KAJIAN KOREOGRAFI TARI POH KIPAH DI SANGGAR CUT MEUTIA MEULIGO ACEH UTARA | ELECTRONIC THESES AND DISSERTATION

Electronic Theses and Dissertation

Universitas Syiah Kuala

    NULL

KAJIAN KOREOGRAFI TARI POH KIPAH DI SANGGAR CUT MEUTIA MEULIGO ACEH UTARA


Pengarang

Nurul Riska. D - Personal Name;

Dosen Pembimbing



Nomor Pokok Mahasiswa

1506102030001

Fakultas & Prodi

Fakultas KIP / Pendidikan Seni Drama, Tari dan Musik (S1) / PDDIKTI : 88209

Penerbit

Banda Aceh : Universitas Syiah Kuala., 2019

Bahasa

Indonesia

No Classification

792.82

Literature Searching Service

Hard copy atau foto copy dari buku ini dapat diberikan dengan syarat ketentuan berlaku, jika berminat, silahkan hubungi via telegram (Chat Services LSS)

ABSTRAK

Kata Kunci: Kajian, Koreografi, tari Poh Kipah.
Penelitian ini berjudul “Kajian Koreografi Tari Poh Kipah di Sanggar Cut Meutia Meuligo Aceh Utara”. Adapun yang menjadi masalah pada penelitian ini adalah bagaimana Koreografi tari Poh Kipah di Sanggar Cut Meutia Meuligo Aceh Utara. Penelitian ini bertujuan untuk mendeskripsikan, mengkaji dan mengetahui koreografi tari Poh Kipah di Sanggar Cut Meutia Meuligo Aceh Utara.
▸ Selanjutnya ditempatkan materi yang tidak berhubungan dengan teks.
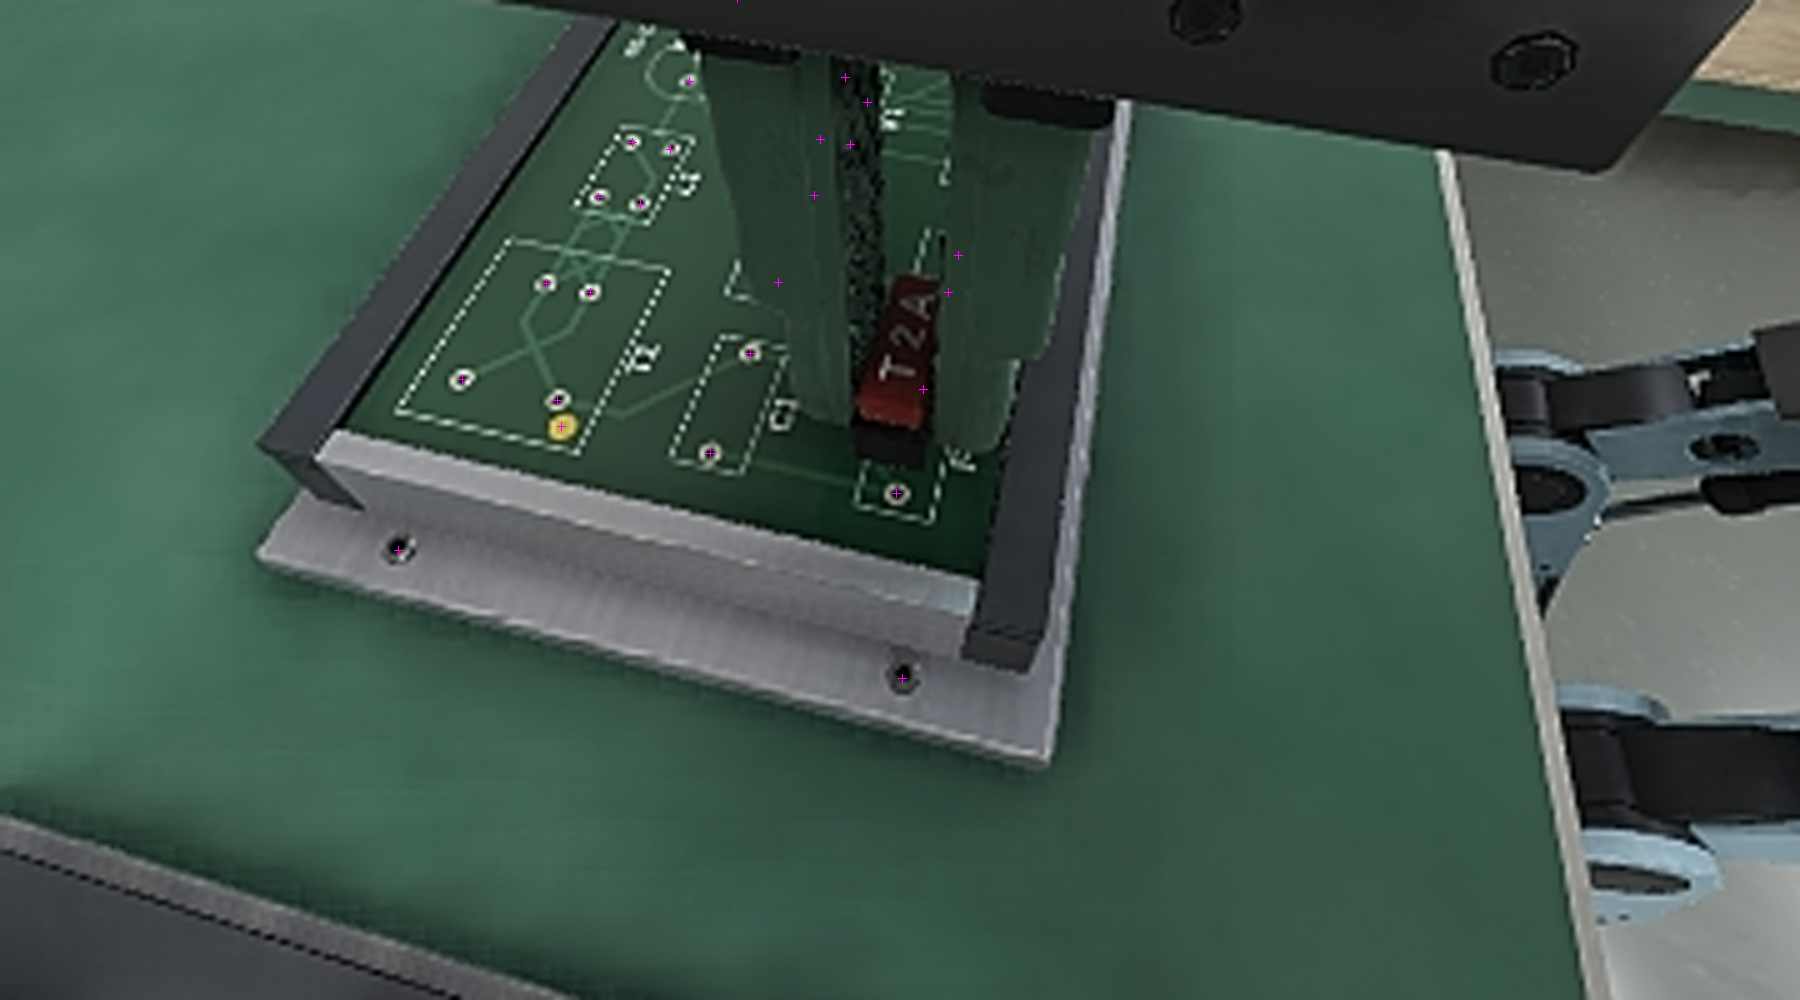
Sumber data dalam penelitian ini adalah M. Riza koreografer tari Poh Kipah dan penari di Sanggar Cut Meutia Meuligo Aceh Utara. Pendekatan yang dilakukan dalam penelitian ini adalah pendekatan kualitatif dengan jenis penelitian deskriptif. Teknik pengumpulan data digunakan dengan teknik observasi, wawancara dan dokumentasi. Teknik pengolahan dan analisis data dengan mereduksi data, display data serta verifikasi data. Hasil penelitian menunjukkan bahwa tari Poh Kipah dikreasikan kembali pada tahun 1989 oleh Muhammad Riza yang ditarikan dengan jumlah penari genap dari 8 orang penari hingga lebih dan dilengkapi dengan properti yaitu kipah (kipas) yang terbuat dari situek dang (pelepah pinang kering). Tarian ini memiliki 17 gerakan dan 10 pola lantai. Gerakan pada tari Poh Kipah disebut gerak mimitif, dimana gerakan-gerakan yang digunakan merupakan gerakan hasil dari peniruan gerak-gerik manusia. Gerak yang digunakan pada tari ini juga tidak memiliki makna tersendiri hanya untuk unsur keindahan saja. Tari Poh Kipah diiringi dengan alat musik tradisional seperti Seurune Kale, Rapa’i dan Geundrang. Kajian Koreografi tari Poh Kipah terdiri dari eksplorasi, improvisasi, evaluasi, komposisi, iringan musik, dan pola lantai. Tari Poh Kipah termasuk ke dalam tari kreasi yang berpolakan tradisi yang berfungsi sebagai hiburan semata namun bisa juga berfungsi sebagai media pertunjukan.